5. Preparación farmacéutica liofilizada de conformidad con una o varias de las reivindicaciones 1 a 4, caracterizada porque consiste esencialmente en una inmunocitocinas, un azúcar o un aminoazúcar, un aminoácido, un buffer y un agente tensioactivo .

6. Preparación farmacéutica liofilizada de conformidad con una o varias de las reivindicaciones 1 a 5, caracterizada porque el azúcar es un mono, di o trisacárido, de preferencia, sacarosa, lactosa, maltosa o trehalosa.

7. Preparación farmacéutica liofilizada de conformidad con una o varias de las reivindicaciones 1 a 5, caracterizada porque el aminoazúcar es glucosamina, N-metil-glucosamina , galactosamina o ácido neuramínico.

8. Preparación farmacéutica liofilizada de conformidad con una o varias de las reivindicaciones 1 a 7, caracterizada porque el aminoácido es un aminoácido básico, acídico o neutro, de preferencia, arginina, lisina u ornitina.

9. Preparación farmacéutica liofilizada de a conformidad con una o varias de las reivindicaciones 1 a 8, caracterizada porque el agente tensioactivo es un agente tensioactivo no iónico.

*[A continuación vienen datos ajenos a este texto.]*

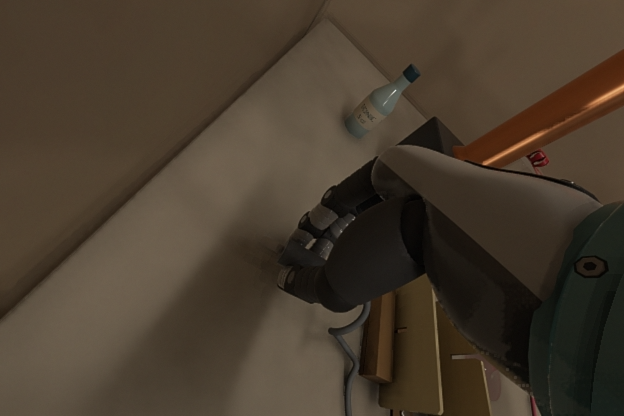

10. Preparación farmacéutica liofilizada de conformidad con la reivindicación 9, caracterizada porque el agente tensioactivo es un polisorbato o un polímero de polioxietileno-polioxipropileno .

11. Preparación farmacéutica liofilizada de conformidad con la reivindicación 10, caracterizada porque el agente tensioactivo es el éster de ácidos grasos polioxietilensorbitano, monooleato de polioxietilen(20) sorbitano o monolaurato de polioxie ilen (20) sorbitano.

12. Preparación farmacéutica liofilizada de conformidad con una o varias de las reivindicaciones 1 a 11, caracterizada porque también está presente un agente isotónico en una cantidad necesaria para establecer la isotonicidad.

13. Preparación farmacéutica acuosa de inmunocitocinas , caracterizada porque puede obtenerse por reconstitución del liofilizado de conformidad con una o varias de las reivindicaciones 1 a 12 con un solvente acuoso.

14. Preparación farmacéutica acuosa de conformidad con la reivindicación 13, caracterizada porque la solución tiene un pH de 5 - 8, de preferencia, de 5,6 - 7,4.

15. Preparación farmacéutica acuosa de conformidad con la reivindicación 14, caracterizada porque la solución tiene un pH de 6 - 7.

16. Proceso para obtener una preparación farmacéutica liofilizada de conformidad con una o varias de las reivindicaciones 1 a 12, caracterizado porque se produce una preparación acuosa que comprende una inmunocitocinas, un azúcar o un aminoazúcar, un aminoácido, un agente tensioactivo y, si se desea, otros adyuvantes farmacéuticos, y la solución se liofiliza subsiguientemente.